STL Science Center

STL Science Center

18 September 2013

Weird Things

I was looking up something on Oligokyphus just now and apparently enough people have searched "Oligokyphus dinosaur" that it pops up on Google. We are here to teach, so of course my first response to that is that there needs to be a little more outreach concerning the nature of these enigmatic little devils. First and foremost, Oligokyphus is a Synapsid whereas dinosaurs, and extant reptiles including birds (that is a different discussion altogether as many of us know), are Sauropsids. The important difference here is the skull morphology. Synapsids have what is called a synapsid skull in which the skull is perforated below the squamosal bone by a single temporal fenestra.
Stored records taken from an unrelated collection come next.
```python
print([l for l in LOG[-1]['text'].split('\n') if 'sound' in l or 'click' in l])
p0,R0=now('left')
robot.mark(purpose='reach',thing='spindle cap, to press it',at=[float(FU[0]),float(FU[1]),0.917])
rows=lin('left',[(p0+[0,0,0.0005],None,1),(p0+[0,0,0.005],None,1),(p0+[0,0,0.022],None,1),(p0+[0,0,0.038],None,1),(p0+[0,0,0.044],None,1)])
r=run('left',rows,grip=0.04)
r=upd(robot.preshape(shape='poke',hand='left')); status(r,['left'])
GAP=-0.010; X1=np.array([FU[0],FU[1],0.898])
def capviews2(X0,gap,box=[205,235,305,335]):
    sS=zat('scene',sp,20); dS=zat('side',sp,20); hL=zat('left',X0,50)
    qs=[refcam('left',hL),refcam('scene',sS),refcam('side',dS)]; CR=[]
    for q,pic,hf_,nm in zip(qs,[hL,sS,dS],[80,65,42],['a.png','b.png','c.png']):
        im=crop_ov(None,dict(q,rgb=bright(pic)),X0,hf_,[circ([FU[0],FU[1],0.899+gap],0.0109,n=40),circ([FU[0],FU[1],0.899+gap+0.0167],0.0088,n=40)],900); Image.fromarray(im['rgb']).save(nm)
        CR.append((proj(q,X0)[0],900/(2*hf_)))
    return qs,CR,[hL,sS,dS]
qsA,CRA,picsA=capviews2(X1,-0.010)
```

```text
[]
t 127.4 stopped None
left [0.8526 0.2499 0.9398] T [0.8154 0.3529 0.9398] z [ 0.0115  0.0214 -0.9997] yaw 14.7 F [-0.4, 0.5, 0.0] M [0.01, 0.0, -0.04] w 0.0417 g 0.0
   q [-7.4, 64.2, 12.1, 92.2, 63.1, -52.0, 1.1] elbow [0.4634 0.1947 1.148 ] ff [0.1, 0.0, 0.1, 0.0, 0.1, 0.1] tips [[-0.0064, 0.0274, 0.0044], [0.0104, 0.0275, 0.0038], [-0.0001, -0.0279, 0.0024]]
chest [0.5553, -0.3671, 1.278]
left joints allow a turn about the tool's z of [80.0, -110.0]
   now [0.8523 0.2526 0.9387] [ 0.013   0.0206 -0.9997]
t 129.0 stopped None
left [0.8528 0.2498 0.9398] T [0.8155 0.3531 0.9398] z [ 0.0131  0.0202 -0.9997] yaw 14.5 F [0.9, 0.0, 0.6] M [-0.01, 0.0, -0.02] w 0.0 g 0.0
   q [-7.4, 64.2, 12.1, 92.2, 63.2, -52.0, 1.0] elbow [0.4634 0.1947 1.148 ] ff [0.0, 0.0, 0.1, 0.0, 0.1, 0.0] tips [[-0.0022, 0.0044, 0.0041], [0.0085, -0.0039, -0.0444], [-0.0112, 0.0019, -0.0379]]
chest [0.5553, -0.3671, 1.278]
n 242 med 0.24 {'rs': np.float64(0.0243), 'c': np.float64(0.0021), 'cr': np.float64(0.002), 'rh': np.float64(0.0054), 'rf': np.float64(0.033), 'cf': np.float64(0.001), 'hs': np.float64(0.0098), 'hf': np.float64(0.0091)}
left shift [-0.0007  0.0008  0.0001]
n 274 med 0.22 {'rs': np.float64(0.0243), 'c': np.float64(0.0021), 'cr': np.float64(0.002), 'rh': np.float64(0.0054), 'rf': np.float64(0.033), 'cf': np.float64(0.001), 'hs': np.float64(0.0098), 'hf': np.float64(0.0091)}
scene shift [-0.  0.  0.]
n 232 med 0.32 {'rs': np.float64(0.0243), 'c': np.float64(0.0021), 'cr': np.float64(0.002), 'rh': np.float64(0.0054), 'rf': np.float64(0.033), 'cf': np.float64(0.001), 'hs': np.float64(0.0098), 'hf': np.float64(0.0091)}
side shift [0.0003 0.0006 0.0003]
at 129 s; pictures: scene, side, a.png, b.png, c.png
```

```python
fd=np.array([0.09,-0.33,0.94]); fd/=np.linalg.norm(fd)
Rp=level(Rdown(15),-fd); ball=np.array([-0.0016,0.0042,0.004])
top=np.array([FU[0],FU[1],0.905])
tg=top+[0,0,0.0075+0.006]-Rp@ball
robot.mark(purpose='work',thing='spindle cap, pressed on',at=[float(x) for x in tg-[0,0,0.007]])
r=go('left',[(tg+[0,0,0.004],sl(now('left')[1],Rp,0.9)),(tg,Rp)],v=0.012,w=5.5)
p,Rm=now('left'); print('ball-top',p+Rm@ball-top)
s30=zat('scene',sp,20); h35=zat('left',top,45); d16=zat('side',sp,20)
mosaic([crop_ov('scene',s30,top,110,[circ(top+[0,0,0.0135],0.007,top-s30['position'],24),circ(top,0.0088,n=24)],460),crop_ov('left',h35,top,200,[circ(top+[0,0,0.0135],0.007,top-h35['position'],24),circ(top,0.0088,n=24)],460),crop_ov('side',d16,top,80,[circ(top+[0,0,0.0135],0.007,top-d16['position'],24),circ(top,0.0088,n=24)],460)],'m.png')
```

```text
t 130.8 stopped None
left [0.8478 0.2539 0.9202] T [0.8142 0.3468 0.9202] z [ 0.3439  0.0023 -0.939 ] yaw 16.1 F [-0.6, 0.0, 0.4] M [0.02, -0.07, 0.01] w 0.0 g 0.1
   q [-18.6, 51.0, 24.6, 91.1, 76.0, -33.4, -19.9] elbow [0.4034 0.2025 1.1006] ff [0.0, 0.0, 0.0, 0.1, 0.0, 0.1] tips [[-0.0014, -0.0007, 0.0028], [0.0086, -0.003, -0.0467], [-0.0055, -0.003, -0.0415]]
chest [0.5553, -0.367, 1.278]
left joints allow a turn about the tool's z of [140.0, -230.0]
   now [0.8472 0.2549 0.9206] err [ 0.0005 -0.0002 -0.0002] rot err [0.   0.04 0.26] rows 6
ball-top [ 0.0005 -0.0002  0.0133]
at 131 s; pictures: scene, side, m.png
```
Sauropsid skulls can be one of three forms: Diapsid, Anapsid, and Euryapsid. Diapsid and Anapsid skulls can still be found today, in birds/lizards and turtles respectively, while the Euryapsid condition was an alternative skull found in extinct Ichthyosaurs and Plesiosaurs. Oligokyphus, as a rather odd mammal-like reptile, has a Synapsid skull while retaining a jaw joint between parts of the lower jaw known as surangular and articular and a quadrate bone in the skull (refer to earlier discussions in the week on mammal vs. reptile jaw articulations). That skull morphology alone excludes Oligokyphus from the dinosaurs, so please pass that along to anyone you hear refer to Oligokyphus as a dinosaur!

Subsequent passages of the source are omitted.